The Reserve Bank of India should release a sector-wise break-up of agricultural credit, experts said on Thursday,  stating that this would help result in a more productive use of the funds for the sector. Currently, about 70% of the farm credit, according to RBI data, are crop loans, while there is no disaggregated data on what the balance amount is used for.

Sector analysts fear that the credit disbursed to the MSME sector and micro-finance institutions may be getting categorised under “agriculture credit”. They are of the view that there should be a better monitoring system to ensure that these funds really are used in the farm sector.

The government had exceeded the agriculture credit target of Rs 10 lakh crore for 2017-18, of which about Rs 6.5 lakh crore were disbursed to farmers under crop loans which carry lower interest rates, former agriculture secretary Siraj Hussain said.

While the remaining credit amounts were disbursed as term loan, which do not entail any subsidised interest, the RBI doesn’t release the list of beneficiaries, he said at a conference — Food Systems Dialogues — organised by Bharat Krishak Samaj here.

Nabard chairman Harsh Kumar Bhanwala said: “Credit flow monitoring is very important as investment in the agriculture sector is not much despite the interest subvention.” Monitoring will help in more productive use of the agricultural loan, he added.
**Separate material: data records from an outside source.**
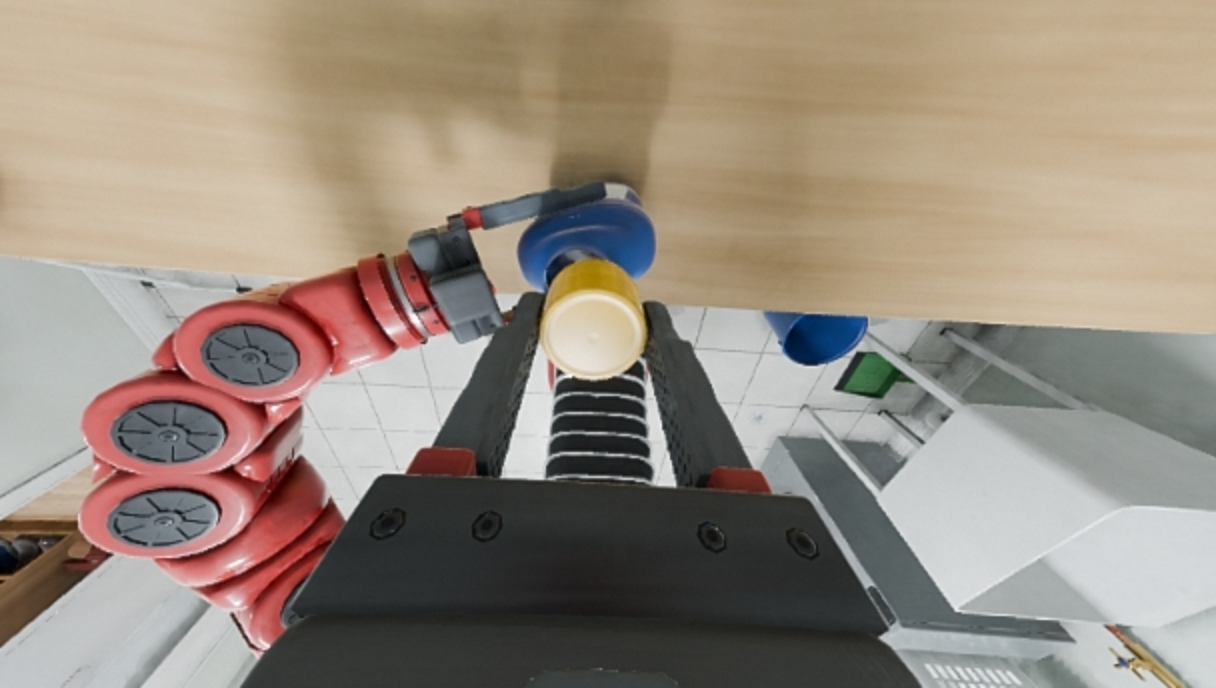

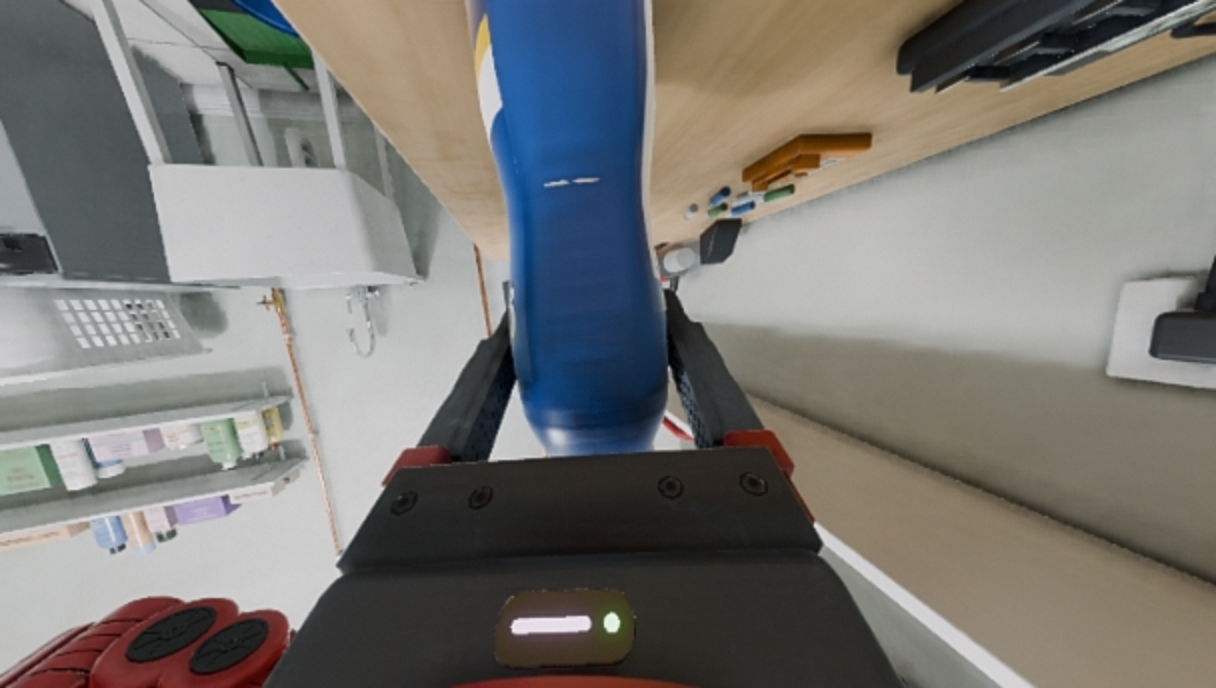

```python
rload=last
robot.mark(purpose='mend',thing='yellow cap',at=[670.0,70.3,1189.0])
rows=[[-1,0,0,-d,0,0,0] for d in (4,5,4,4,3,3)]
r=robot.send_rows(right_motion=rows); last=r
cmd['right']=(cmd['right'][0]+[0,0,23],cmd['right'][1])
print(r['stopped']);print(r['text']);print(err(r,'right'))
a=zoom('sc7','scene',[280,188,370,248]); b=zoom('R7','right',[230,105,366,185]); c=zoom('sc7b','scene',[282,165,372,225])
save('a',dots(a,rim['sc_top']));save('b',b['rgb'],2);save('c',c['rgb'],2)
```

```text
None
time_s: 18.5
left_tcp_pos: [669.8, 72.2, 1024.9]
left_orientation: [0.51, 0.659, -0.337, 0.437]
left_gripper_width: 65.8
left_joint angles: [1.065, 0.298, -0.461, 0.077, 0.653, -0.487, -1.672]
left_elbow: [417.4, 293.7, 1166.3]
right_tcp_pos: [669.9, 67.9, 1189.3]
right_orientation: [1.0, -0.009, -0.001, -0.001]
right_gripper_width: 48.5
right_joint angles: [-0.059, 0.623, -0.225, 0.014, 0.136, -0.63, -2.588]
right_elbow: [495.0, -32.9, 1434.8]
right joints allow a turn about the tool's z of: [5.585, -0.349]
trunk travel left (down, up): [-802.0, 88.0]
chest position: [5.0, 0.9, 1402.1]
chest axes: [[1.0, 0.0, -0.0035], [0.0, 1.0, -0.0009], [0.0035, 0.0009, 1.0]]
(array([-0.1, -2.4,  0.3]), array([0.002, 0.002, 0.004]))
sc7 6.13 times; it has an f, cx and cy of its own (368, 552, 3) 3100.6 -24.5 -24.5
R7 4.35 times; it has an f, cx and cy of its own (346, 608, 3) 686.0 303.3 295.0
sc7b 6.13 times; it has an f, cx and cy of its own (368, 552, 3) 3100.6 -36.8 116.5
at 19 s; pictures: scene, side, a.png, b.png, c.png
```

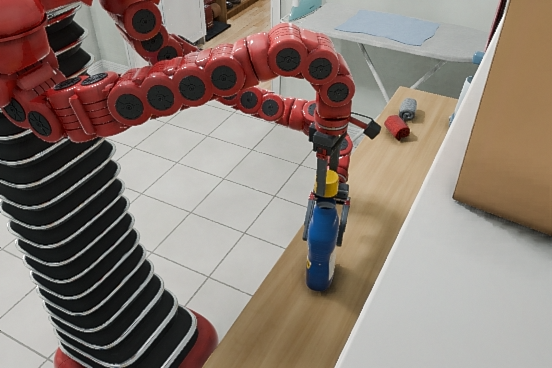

Bhanwala also said the farmers producers’ organisations (FPOs) need an anchor agency on the lines of the National Dairy Development Board.
Speaking on connecting farmers to value chain, noted agriculture economist and former chairman of Commission for Agricultural Costs and Prices (CACP) Ashok Gulati said there is massive investment required in marketing infrastructure since the value chain of each product, like grain and milk for example, is different. He further said farmers need to grow what the consumer is looking for whereas the current practice is to grow a crop and then look for the market.